And my ultimate question... can the Intel S3710s be used in a meaningful way to accelerate the performance of the HDD pool, such that I can have my cake, and eat it too. (i.e. use the capacity of the HDD pool for ESX lab space, while only actively using a small portion of it at any specific time (i.e. within my L2ARC space after warm up).
Carved up the Intel S3710 400GB SSDs in to (2) Partitions - 85% (336GB) and 15% (56GB)
With each the SSDs on separate Controllers, and using RAID1/0 for ZIL = (112GB) 2 drives worth of performance on writes
Then used the 336GB * 4 Partitions as non-mirrored L2ARC = 1.3TB of L2ARC.
This might not be the most optimal sizes/scheme, but it's a start...
Hitachi Pool (RAIDz1*2 with SSD) – ZFS Volume
Sync Disabled (QD4)-------- Sync Always (QD4)----------Sync Always (QD10)
Here we see that pool is getting HDD speeds on non-sync workloads, which we expect.
The interesting finding is, with sync enabled and QD4.
We're getting 80% of the pure Intel Pool speeds on Sync Writes across all IO sizes.
But we're also getting 100% of the pure Hitachi Pool speeds on Reads, which is faster than using the Intels in a pool by themselves.
Testing again with QD10 just shows you can squeeze a little more performance out of super small IOs, but larger blocks are about the same.
My current thoughts...
I'm kind of loving the Intels accelerating the Hitachi Pool at the moment.
I'm getting the best of both worlds, in that I can:
- Use the Hitachi HDD pool for large archive/CIFS based workloads (30TB~)
- And also use the same reservoir of space for iSCSI ESX Sync workloads
- I won't get full pure SSD speeds always and forever. But 75-80% is very livable, if that's what it ends up being (where it counts)
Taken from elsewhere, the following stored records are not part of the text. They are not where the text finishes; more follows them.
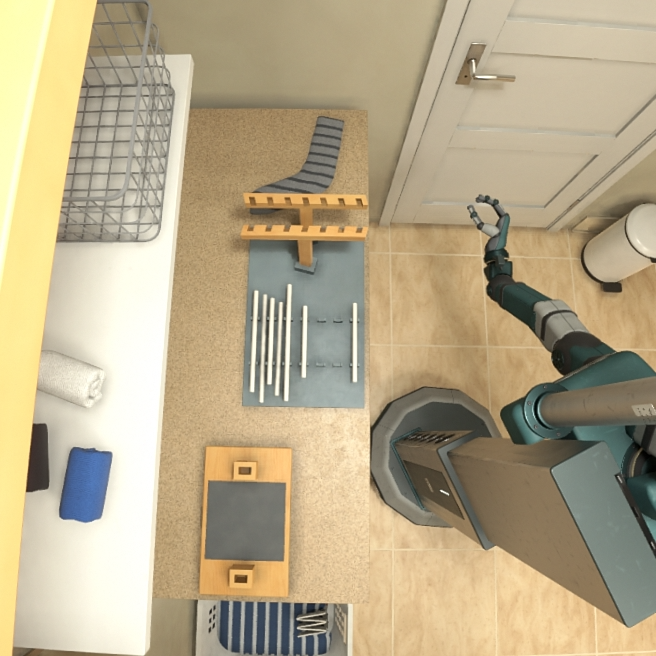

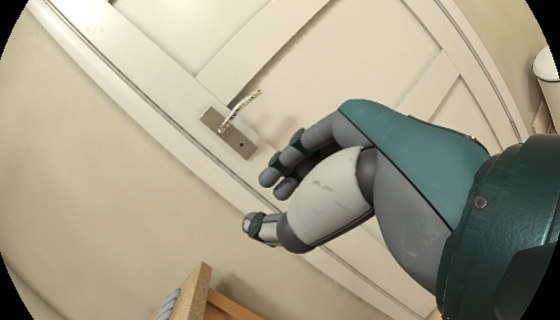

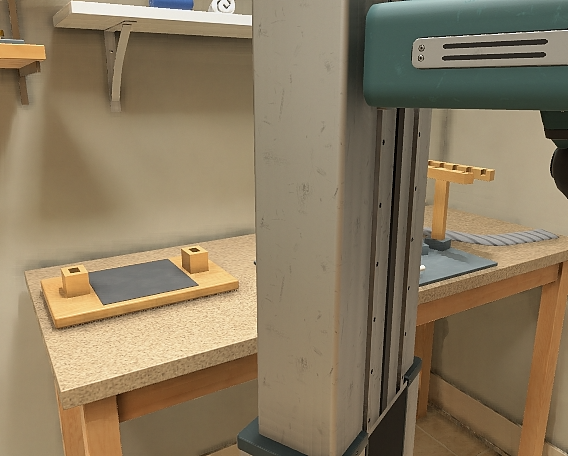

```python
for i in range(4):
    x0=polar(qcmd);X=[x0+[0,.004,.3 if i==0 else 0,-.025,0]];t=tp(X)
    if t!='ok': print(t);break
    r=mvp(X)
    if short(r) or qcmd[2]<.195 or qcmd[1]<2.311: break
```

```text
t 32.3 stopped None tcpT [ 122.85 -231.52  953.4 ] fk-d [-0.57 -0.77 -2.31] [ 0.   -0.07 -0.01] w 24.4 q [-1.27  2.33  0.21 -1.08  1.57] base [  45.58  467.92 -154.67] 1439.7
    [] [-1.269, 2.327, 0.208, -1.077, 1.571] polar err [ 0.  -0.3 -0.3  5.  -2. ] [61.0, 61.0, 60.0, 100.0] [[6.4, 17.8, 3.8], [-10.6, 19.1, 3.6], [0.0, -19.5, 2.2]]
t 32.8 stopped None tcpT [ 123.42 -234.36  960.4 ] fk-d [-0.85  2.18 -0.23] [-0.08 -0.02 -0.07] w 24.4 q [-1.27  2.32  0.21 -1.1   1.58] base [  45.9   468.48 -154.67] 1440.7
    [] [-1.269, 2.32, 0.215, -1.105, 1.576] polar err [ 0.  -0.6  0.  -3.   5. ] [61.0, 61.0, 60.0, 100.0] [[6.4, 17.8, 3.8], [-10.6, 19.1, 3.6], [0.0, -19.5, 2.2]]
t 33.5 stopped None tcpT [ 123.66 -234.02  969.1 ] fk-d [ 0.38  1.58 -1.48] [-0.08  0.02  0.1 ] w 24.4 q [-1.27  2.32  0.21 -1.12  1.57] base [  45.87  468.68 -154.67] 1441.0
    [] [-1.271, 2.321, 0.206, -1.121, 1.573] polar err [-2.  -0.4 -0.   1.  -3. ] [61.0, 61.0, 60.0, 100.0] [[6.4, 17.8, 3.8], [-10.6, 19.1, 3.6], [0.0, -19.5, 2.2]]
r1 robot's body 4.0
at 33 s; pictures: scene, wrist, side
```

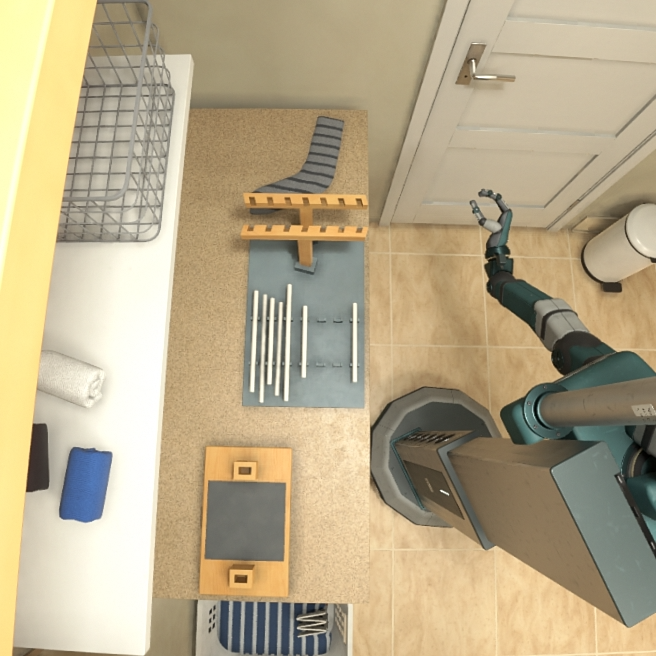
- Especially since the Intels by themselves in RAID1/0 is < 800GB~ Usable for ESX (I need 5TB+ to start with < 1TB active
- Plus i'm getting better than Intel SSD speeds on all reads, so they aren't hurting
Iperf Benchmarks on 4 threads were consistently around 15.5Gbits/second.
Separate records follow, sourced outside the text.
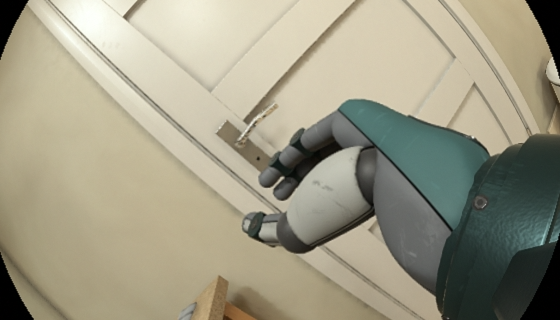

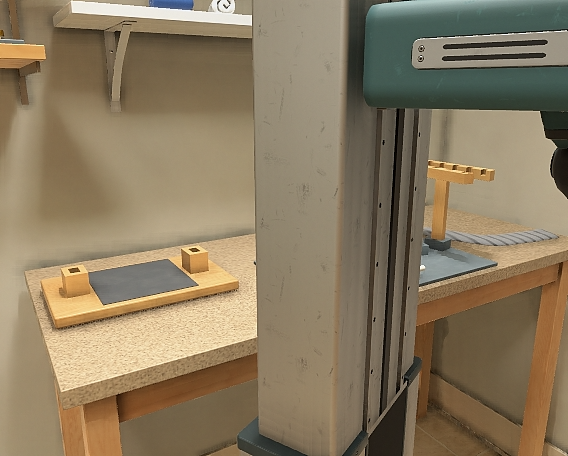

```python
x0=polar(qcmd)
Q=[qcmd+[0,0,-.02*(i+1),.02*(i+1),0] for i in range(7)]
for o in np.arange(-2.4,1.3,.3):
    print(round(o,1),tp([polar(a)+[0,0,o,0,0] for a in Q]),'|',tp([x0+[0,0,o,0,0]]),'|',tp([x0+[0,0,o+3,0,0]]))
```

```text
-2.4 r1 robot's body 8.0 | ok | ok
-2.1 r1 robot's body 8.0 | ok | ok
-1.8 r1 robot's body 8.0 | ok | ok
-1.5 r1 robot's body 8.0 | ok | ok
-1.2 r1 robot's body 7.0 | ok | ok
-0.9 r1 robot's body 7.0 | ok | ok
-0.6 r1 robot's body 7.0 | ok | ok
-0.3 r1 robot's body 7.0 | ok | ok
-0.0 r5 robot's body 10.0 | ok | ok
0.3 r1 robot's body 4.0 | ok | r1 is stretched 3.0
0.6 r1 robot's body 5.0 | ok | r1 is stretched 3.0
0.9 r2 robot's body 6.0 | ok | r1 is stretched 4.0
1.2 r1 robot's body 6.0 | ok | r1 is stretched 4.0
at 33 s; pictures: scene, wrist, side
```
Add iSCSI iSER/SRP overhead, and seeing 1.7GBs reads/writes is pretty solid.
I'm also seeing the benefit of the latest and greatest CPUs and memory architecture when it comes to RAW ram performance, and how that pertains to ZFS performance. I've also got my eyes on the Intel 750 PCIe NVMe 400GB card, even if using it in my PCIe 2.0 x8 configuration will gimp it.
I could theoretically sell my (4) Samsung Evo 850s and my (4) Intel S3710s, and just put that PCIe behind my hitachi's and end up better off. (you were right!!! <insert you here>)
But unless i'm incredibly mistaken, and just plain doing it wrong... I kind of feel vindicated, that there is a meaningful way to use the Intels to accelerate the Hitachi's, without impacting the performance of the HDDs, and only helping where it counts.